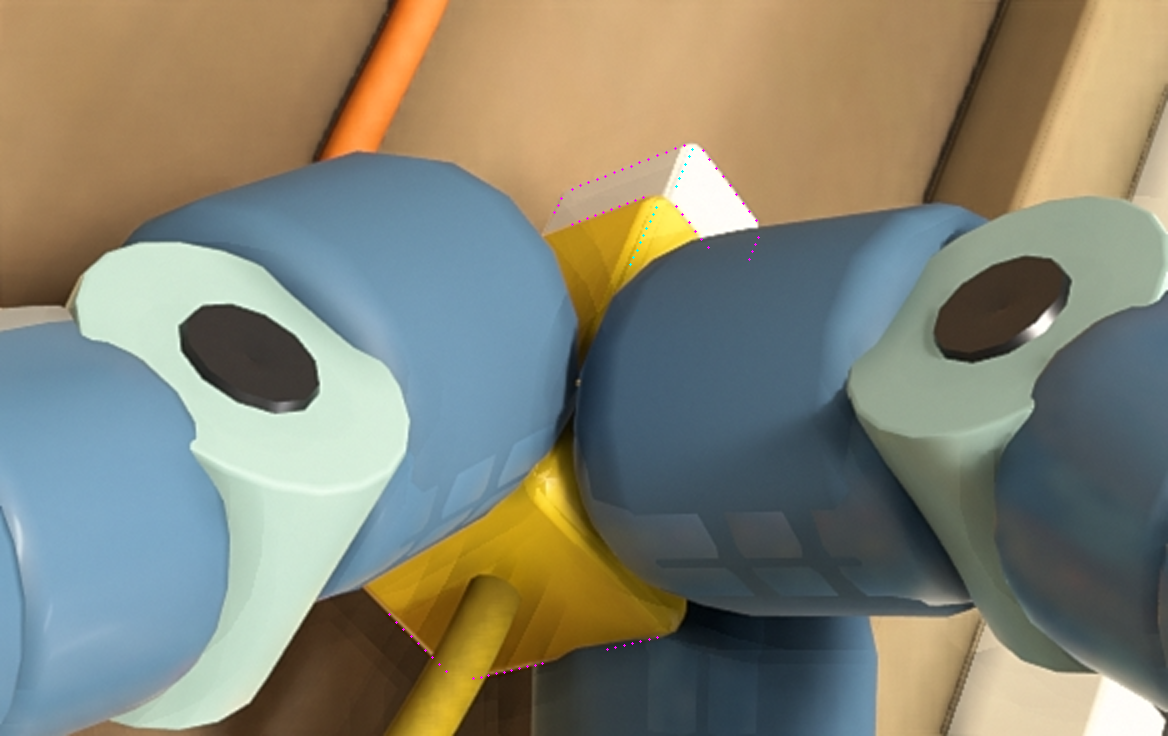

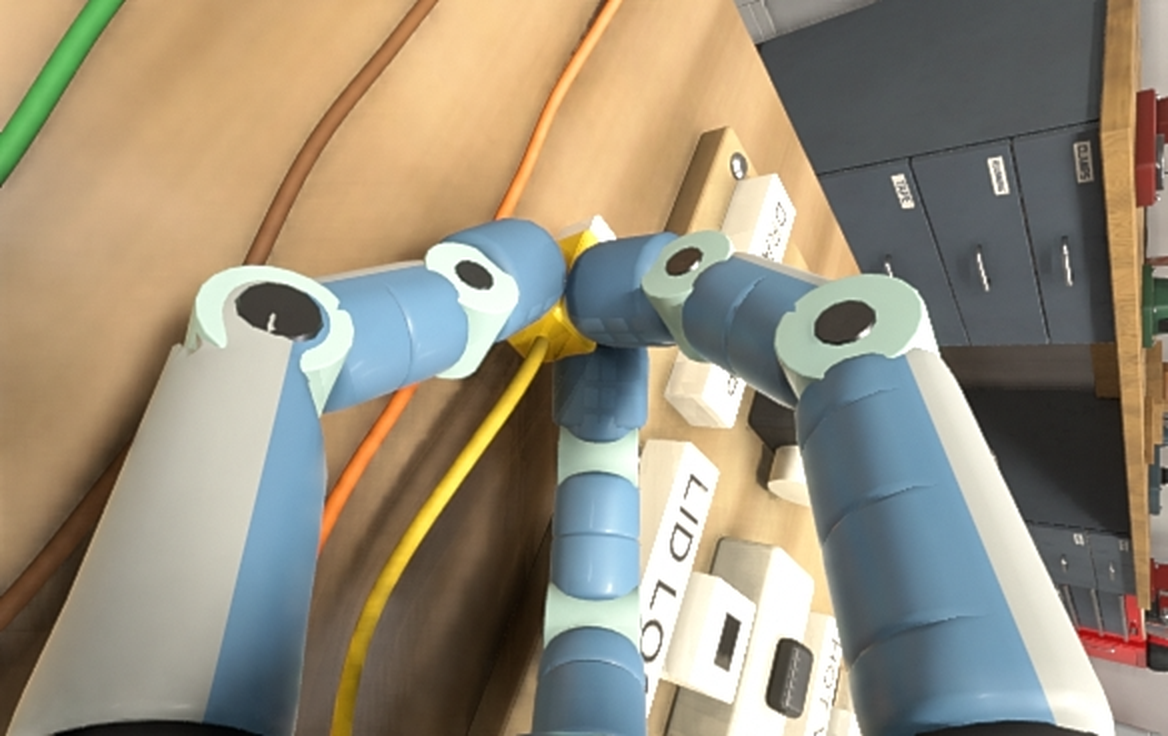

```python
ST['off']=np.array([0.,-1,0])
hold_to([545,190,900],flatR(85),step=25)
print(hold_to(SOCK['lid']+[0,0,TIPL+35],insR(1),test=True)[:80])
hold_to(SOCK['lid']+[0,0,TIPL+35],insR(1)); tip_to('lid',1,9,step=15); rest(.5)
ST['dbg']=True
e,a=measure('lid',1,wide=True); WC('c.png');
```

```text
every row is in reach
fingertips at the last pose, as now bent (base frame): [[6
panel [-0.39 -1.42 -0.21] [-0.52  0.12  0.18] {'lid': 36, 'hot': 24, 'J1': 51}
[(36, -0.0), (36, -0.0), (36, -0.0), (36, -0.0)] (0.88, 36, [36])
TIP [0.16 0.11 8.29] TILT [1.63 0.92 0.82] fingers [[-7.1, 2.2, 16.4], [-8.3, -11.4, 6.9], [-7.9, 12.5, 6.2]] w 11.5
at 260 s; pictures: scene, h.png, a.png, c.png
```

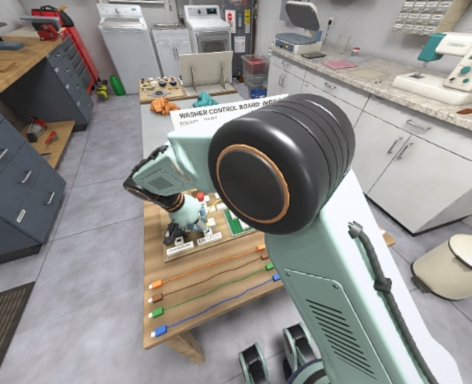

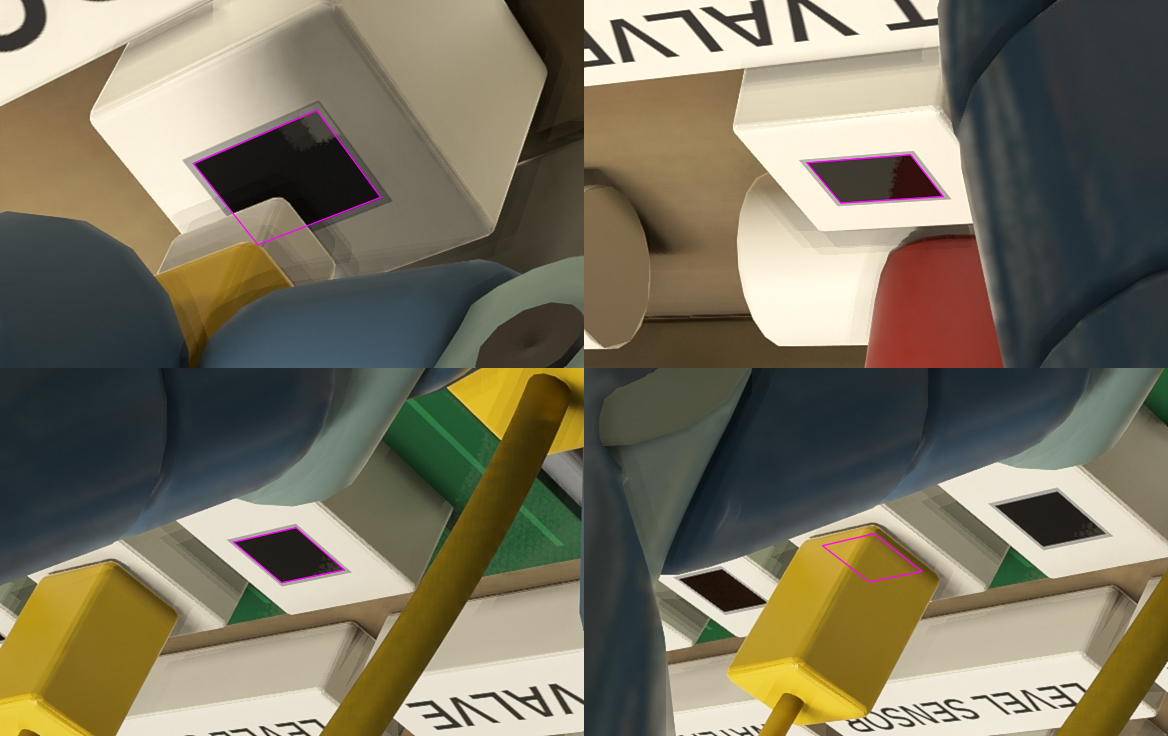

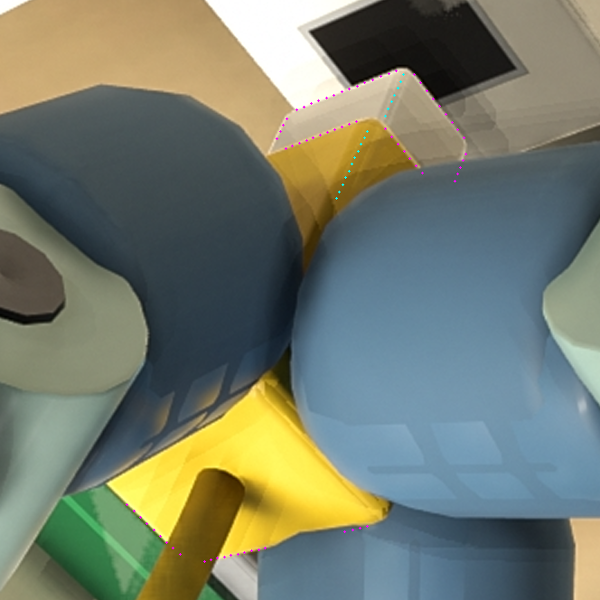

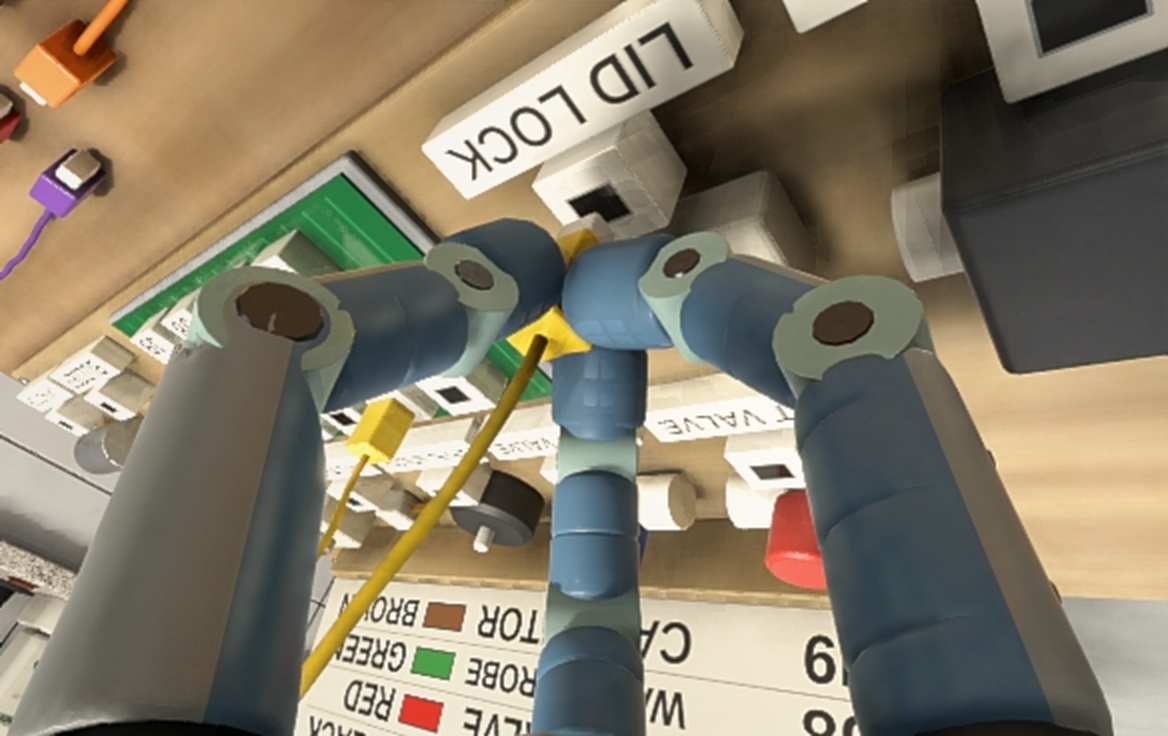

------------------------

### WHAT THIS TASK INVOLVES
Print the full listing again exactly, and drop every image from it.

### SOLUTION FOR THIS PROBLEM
```python
ST['off']=np.array([0.,-1,0])
hold_to([545,190,900],flatR(85),step=25)
print(hold_to(SOCK['lid']+[0,0,TIPL+35],insR(1),test=True)[:80])
hold_to(SOCK['lid']+[0,0,TIPL+35],insR(1)); tip_to('lid',1,9,step=15); rest(.5)
ST['dbg']=True
e,a=measure('lid',1,wide=True); WC('c.png');
```

```text
every row is in reach
fingertips at the last pose, as now bent (base frame): [[6
panel [-0.39 -1.42 -0.21] [-0.52  0.12  0.18] {'lid': 36, 'hot': 24, 'J1': 51}
[(36, -0.0), (36, -0.0), (36, -0.0), (36, -0.0)] (0.88, 36, [36])
TIP [0.16 0.11 8.29] TILT [1.63 0.92 0.82] fingers [[-7.1, 2.2, 16.4], [-8.3, -11.4, 6.9], [-7.9, 12.5, 6.2]] w 11.5
at 260 s; pictures: scene, h.png, a.png, c.png
```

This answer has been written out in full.